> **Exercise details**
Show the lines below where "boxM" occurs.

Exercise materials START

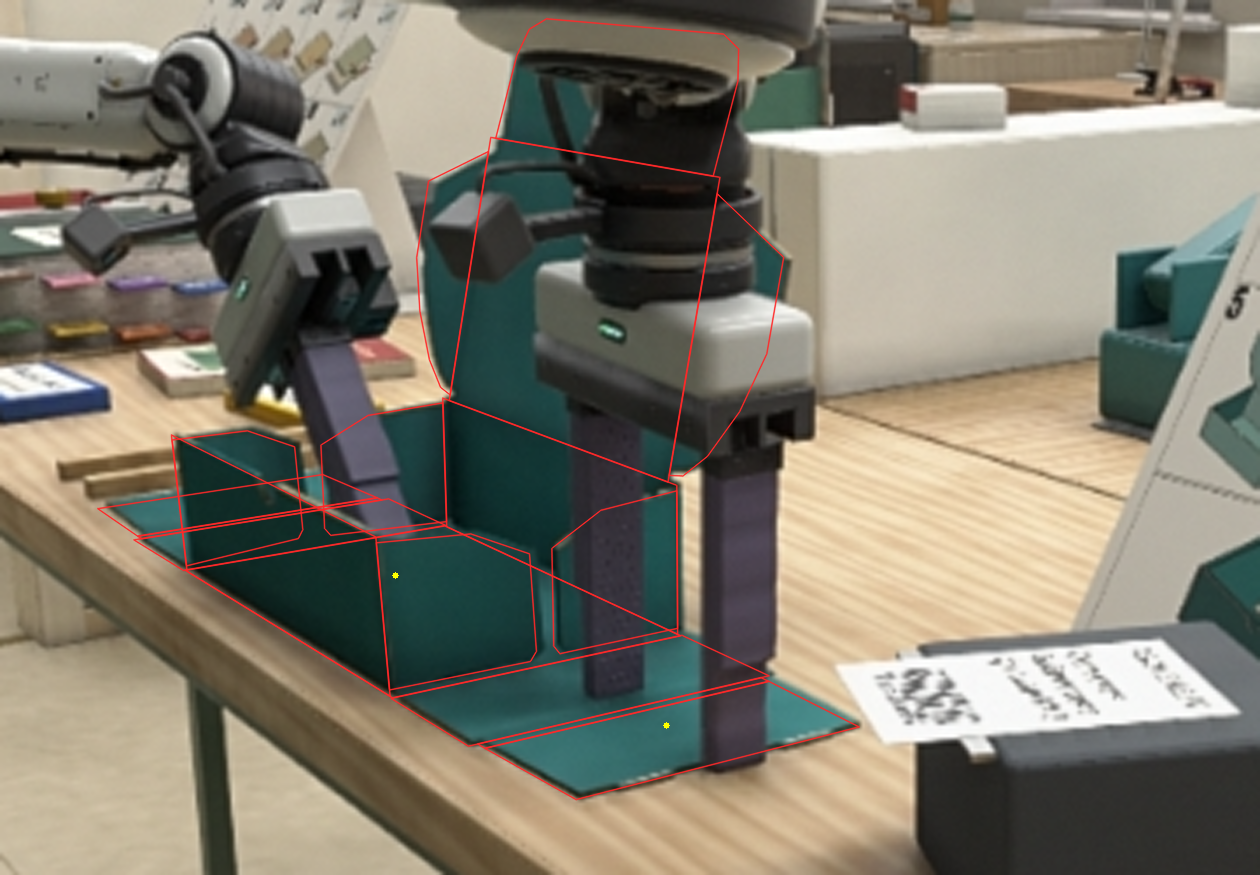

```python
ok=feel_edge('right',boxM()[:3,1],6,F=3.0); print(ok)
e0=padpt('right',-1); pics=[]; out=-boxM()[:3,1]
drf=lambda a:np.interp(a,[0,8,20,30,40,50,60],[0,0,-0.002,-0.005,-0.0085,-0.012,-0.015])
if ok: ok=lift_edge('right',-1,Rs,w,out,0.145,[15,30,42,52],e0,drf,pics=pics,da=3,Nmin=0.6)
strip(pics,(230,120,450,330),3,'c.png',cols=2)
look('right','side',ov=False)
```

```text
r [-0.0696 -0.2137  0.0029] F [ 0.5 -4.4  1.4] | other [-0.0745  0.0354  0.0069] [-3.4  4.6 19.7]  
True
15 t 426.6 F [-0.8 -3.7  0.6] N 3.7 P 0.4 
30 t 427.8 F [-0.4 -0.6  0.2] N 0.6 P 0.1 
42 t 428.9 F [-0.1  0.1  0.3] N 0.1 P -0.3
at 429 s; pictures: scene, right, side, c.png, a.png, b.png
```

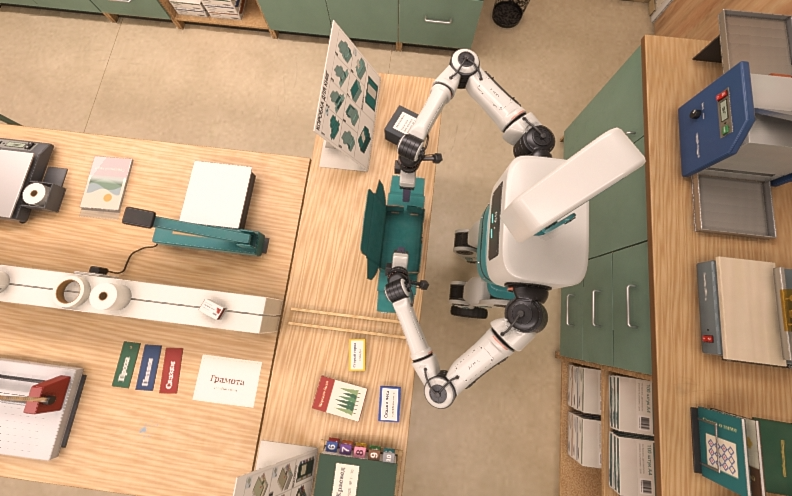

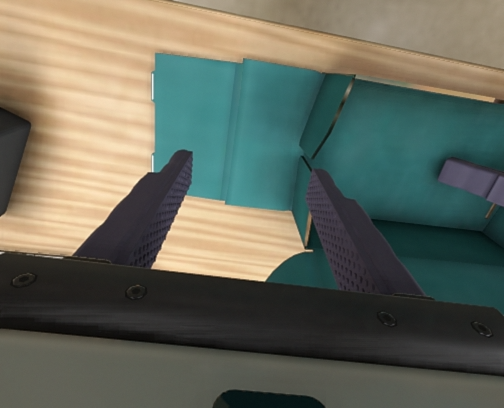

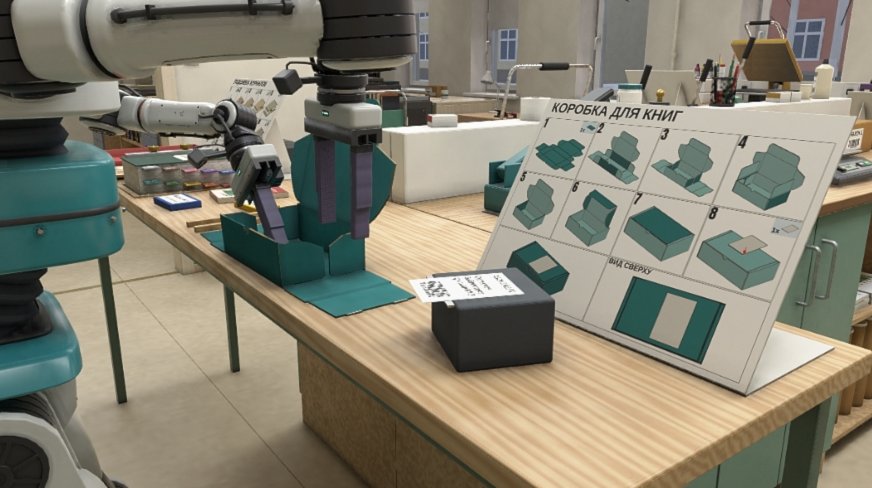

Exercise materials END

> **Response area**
ok=feel_edge('right',boxM()[:3,1],6,F=3.0); print(ok)
e0=padpt('right',-1); pics=[]; out=-boxM()[:3,1]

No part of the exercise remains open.